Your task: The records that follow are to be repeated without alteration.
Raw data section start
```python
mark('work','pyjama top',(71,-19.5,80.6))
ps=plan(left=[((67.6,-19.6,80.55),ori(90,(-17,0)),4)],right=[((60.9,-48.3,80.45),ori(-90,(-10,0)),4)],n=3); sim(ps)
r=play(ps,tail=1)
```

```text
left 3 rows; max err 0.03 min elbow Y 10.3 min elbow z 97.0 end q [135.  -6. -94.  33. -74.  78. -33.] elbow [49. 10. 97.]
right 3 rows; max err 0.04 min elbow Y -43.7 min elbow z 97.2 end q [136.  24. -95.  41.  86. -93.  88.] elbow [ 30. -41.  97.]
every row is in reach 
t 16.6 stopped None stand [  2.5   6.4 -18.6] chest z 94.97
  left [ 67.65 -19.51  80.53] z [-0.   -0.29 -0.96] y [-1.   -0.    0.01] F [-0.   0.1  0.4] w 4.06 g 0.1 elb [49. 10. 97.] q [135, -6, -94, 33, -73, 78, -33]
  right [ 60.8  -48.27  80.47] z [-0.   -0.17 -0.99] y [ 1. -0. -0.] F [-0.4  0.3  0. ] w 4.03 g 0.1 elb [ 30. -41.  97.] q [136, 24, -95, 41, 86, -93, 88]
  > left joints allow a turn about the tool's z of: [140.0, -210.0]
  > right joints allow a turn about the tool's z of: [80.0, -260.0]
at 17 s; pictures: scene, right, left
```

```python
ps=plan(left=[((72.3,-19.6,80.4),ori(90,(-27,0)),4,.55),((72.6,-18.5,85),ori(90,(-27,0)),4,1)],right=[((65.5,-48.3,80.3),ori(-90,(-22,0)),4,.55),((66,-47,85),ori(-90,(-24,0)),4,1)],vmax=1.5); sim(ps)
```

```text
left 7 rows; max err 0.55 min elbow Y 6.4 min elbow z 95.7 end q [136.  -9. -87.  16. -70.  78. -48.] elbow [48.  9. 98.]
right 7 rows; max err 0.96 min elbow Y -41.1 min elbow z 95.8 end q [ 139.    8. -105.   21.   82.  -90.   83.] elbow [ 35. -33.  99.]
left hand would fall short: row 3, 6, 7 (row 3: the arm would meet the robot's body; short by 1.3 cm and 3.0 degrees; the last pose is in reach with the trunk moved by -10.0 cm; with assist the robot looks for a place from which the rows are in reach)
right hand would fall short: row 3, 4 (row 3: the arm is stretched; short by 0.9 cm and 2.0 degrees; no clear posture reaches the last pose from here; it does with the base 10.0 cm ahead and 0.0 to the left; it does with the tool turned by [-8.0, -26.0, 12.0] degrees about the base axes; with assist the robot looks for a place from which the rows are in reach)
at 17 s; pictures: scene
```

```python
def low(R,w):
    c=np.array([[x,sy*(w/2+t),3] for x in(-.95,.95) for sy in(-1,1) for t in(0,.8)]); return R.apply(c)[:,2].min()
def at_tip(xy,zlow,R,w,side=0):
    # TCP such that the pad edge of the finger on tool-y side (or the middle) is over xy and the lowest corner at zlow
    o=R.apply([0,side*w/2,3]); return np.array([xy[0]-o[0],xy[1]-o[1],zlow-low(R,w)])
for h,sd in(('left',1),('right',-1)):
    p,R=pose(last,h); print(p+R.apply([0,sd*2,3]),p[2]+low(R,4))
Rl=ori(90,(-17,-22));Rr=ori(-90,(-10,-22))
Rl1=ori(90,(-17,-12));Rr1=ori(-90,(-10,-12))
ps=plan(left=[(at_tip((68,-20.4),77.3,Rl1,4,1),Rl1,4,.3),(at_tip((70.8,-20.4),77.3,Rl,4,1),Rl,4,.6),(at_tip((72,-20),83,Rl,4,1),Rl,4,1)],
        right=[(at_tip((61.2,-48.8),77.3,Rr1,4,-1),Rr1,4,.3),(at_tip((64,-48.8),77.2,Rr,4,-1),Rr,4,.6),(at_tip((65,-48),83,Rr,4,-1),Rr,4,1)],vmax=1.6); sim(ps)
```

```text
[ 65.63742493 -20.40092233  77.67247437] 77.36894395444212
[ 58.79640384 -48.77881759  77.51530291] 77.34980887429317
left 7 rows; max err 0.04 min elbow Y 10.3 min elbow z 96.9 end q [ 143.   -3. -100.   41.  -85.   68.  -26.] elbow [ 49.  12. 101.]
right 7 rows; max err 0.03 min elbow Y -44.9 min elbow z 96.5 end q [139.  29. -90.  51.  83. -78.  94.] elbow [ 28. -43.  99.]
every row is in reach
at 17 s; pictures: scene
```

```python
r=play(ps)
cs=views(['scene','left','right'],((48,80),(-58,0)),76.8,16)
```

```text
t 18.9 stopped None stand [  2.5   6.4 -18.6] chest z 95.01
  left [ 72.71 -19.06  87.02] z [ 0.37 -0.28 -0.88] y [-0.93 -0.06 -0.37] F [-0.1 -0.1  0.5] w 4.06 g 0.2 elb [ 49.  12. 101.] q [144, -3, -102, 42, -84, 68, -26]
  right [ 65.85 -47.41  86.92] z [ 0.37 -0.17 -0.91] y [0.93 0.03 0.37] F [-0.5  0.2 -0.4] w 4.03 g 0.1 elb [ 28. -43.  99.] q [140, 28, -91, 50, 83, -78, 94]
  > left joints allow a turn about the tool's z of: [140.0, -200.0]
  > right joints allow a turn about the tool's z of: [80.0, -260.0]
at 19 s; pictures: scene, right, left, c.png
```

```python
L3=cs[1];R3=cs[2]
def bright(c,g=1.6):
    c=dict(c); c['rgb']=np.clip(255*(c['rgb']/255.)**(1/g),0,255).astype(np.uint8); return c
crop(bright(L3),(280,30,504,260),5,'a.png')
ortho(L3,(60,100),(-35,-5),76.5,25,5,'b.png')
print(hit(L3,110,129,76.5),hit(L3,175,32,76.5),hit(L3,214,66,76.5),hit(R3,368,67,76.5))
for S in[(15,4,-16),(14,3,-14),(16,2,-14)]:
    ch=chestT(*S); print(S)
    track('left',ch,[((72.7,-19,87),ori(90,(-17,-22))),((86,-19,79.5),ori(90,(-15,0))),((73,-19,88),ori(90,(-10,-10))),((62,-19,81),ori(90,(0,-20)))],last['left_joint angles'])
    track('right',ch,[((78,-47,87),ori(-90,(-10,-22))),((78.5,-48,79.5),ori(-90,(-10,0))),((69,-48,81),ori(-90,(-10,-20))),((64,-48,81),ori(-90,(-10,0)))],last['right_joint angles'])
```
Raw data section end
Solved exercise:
```python
mark('work','pyjama top',(71,-19.5,80.6))
ps=plan(left=[((67.6,-19.6,80.55),ori(90,(-17,0)),4)],right=[((60.9,-48.3,80.45),ori(-90,(-10,0)),4)],n=3); sim(ps)
r=play(ps,tail=1)
```

```text
left 3 rows; max err 0.03 min elbow Y 10.3 min elbow z 97.0 end q [135.  -6. -94.  33. -74.  78. -33.] elbow [49. 10. 97.]
right 3 rows; max err 0.04 min elbow Y -43.7 min elbow z 97.2 end q [136.  24. -95.  41.  86. -93.  88.] elbow [ 30. -41.  97.]
every row is in reach 
t 16.6 stopped None stand [  2.5   6.4 -18.6] chest z 94.97
  left [ 67.65 -19.51  80.53] z [-0.   -0.29 -0.96] y [-1.   -0.    0.01] F [-0.   0.1  0.4] w 4.06 g 0.1 elb [49. 10. 97.] q [135, -6, -94, 33, -73, 78, -33]
  right [ 60.8  -48.27  80.47] z [-0.   -0.17 -0.99] y [ 1. -0. -0.] F [-0.4  0.3  0. ] w 4.03 g 0.1 elb [ 30. -41.  97.] q [136, 24, -95, 41, 86, -93, 88]
  > left joints allow a turn about the tool's z of: [140.0, -210.0]
  > right joints allow a turn about the tool's z of: [80.0, -260.0]
at 17 s; pictures: scene, right, left
```

```python
ps=plan(left=[((72.3,-19.6,80.4),ori(90,(-27,0)),4,.55),((72.6,-18.5,85),ori(90,(-27,0)),4,1)],right=[((65.5,-48.3,80.3),ori(-90,(-22,0)),4,.55),((66,-47,85),ori(-90,(-24,0)),4,1)],vmax=1.5); sim(ps)
```

```text
left 7 rows; max err 0.55 min elbow Y 6.4 min elbow z 95.7 end q [136.  -9. -87.  16. -70.  78. -48.] elbow [48.  9. 98.]
right 7 rows; max err 0.96 min elbow Y -41.1 min elbow z 95.8 end q [ 139.    8. -105.   21.   82.  -90.   83.] elbow [ 35. -33.  99.]
left hand would fall short: row 3, 6, 7 (row 3: the arm would meet the robot's body; short by 1.3 cm and 3.0 degrees; the last pose is in reach with the trunk moved by -10.0 cm; with assist the robot looks for a place from which the rows are in reach)
right hand would fall short: row 3, 4 (row 3: the arm is stretched; short by 0.9 cm and 2.0 degrees; no clear posture reaches the last pose from here; it does with the base 10.0 cm ahead and 0.0 to the left; it does with the tool turned by [-8.0, -26.0, 12.0] degrees about the base axes; with assist the robot looks for a place from which the rows are in reach)
at 17 s; pictures: scene
```

```python
def low(R,w):
    c=np.array([[x,sy*(w/2+t),3] for x in(-.95,.95) for sy in(-1,1) for t in(0,.8)]); return R.apply(c)[:,2].min()
def at_tip(xy,zlow,R,w,side=0):
    # TCP such that the pad edge of the finger on tool-y side (or the middle) is over xy and the lowest corner at zlow
    o=R.apply([0,side*w/2,3]); return np.array([xy[0]-o[0],xy[1]-o[1],zlow-low(R,w)])
for h,sd in(('left',1),('right',-1)):
    p,R=pose(last,h); print(p+R.apply([0,sd*2,3]),p[2]+low(R,4))
Rl=ori(90,(-17,-22));Rr=ori(-90,(-10,-22))
Rl1=ori(90,(-17,-12));Rr1=ori(-90,(-10,-12))
ps=plan(left=[(at_tip((68,-20.4),77.3,Rl1,4,1),Rl1,4,.3),(at_tip((70.8,-20.4),77.3,Rl,4,1),Rl,4,.6),(at_tip((72,-20),83,Rl,4,1),Rl,4,1)],
        right=[(at_tip((61.2,-48.8),77.3,Rr1,4,-1),Rr1,4,.3),(at_tip((64,-48.8),77.2,Rr,4,-1),Rr,4,.6),(at_tip((65,-48),83,Rr,4,-1),Rr,4,1)],vmax=1.6); sim(ps)
```

```text
[ 65.63742493 -20.40092233  77.67247437] 77.36894395444212
[ 58.79640384 -48.77881759  77.51530291] 77.34980887429317
left 7 rows; max err 0.04 min elbow Y 10.3 min elbow z 96.9 end q [ 143.   -3. -100.   41.  -85.   68.  -26.] elbow [ 49.  12. 101.]
right 7 rows; max err 0.03 min elbow Y -44.9 min elbow z 96.5 end q [139.  29. -90.  51.  83. -78.  94.] elbow [ 28. -43.  99.]
every row is in reach
at 17 s; pictures: scene
```

```python
r=play(ps)
cs=views(['scene','left','right'],((48,80),(-58,0)),76.8,16)
```

```text
t 18.9 stopped None stand [  2.5   6.4 -18.6] chest z 95.01
  left [ 72.71 -19.06  87.02] z [ 0.37 -0.28 -0.88] y [-0.93 -0.06 -0.37] F [-0.1 -0.1  0.5] w 4.06 g 0.2 elb [ 49.  12. 101.] q [144, -3, -102, 42, -84, 68, -26]
  right [ 65.85 -47.41  86.92] z [ 0.37 -0.17 -0.91] y [0.93 0.03 0.37] F [-0.5  0.2 -0.4] w 4.03 g 0.1 elb [ 28. -43.  99.] q [140, 28, -91, 50, 83, -78, 94]
  > left joints allow a turn about the tool's z of: [140.0, -200.0]
  > right joints allow a turn about the tool's z of: [80.0, -260.0]
at 19 s; pictures: scene, right, left, c.png
```

```python
L3=cs[1];R3=cs[2]
def bright(c,g=1.6):
    c=dict(c); c['rgb']=np.clip(255*(c['rgb']/255.)**(1/g),0,255).astype(np.uint8); return c
crop(bright(L3),(280,30,504,260),5,'a.png')
ortho(L3,(60,100),(-35,-5),76.5,25,5,'b.png')
print(hit(L3,110,129,76.5),hit(L3,175,32,76.5),hit(L3,214,66,76.5),hit(R3,368,67,76.5))
for S in[(15,4,-16),(14,3,-14),(16,2,-14)]:
    ch=chestT(*S); print(S)
    track('left',ch,[((72.7,-19,87),ori(90,(-17,-22))),((86,-19,79.5),ori(90,(-15,0))),((73,-19,88),ori(90,(-10,-10))),((62,-19,81),ori(90,(0,-20)))],last['left_joint angles'])
    track('right',ch,[((78,-47,87),ori(-90,(-10,-22))),((78.5,-48,79.5),ori(-90,(-10,0))),((69,-48,81),ori(-90,(-10,-20))),((64,-48,81),ori(-90,(-10,0)))],last['right_joint angles'])
```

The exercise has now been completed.